Published September 4, 2002 8:07PM (EDT)

Mecca Normal
"The Family Swan"

Out now on Kill Rock Stars

For their tenth album, "The Family Swan," Canadian avant-garde folk duo Mecca Normal allowed their new crop of songs to blossom and mature in front of fans before committing them to tape. "We used to be on a cycle of recording then touring, and we always felt the songs got better after we'd played them live," vocalist/songwriter Jean Smith said in an e-mail interview. "For this album, everything was the way we wanted by the time we recorded."

The album's spare instrumentation and production -- a voice, a guitar and few overdubs -- spotlight Mecca Normal in their purest form.

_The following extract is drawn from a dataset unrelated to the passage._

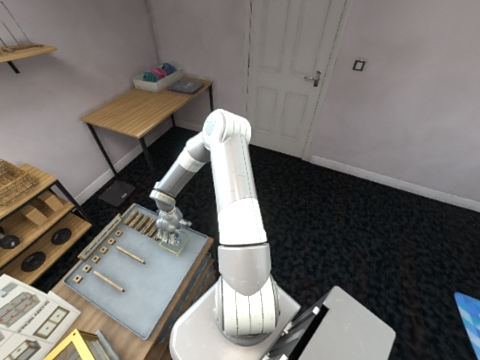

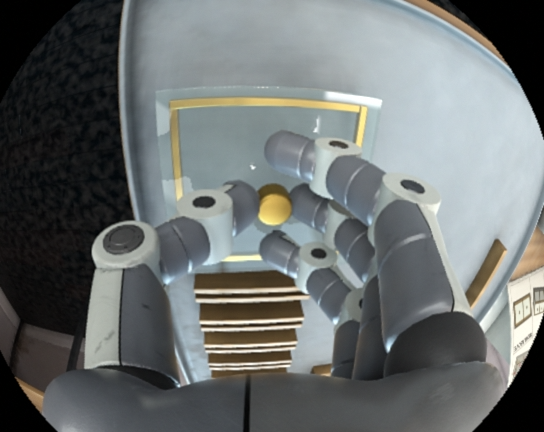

They devote the entire canvas to Smith's provocative, subversive, deliriously intense vocals balanced by Dave Lester's sublime guitar work, hypnotic and electrifying in equal measure. That Mecca Normal lived with these songs for a year before entering the studio becomes most evident on tracks such as "What About The Boy?" on which Smith gives a refined performance as a one-woman art ensemble, assuming the roles of half a dozen characters, telling a story of thwarted potential and quashed individuality.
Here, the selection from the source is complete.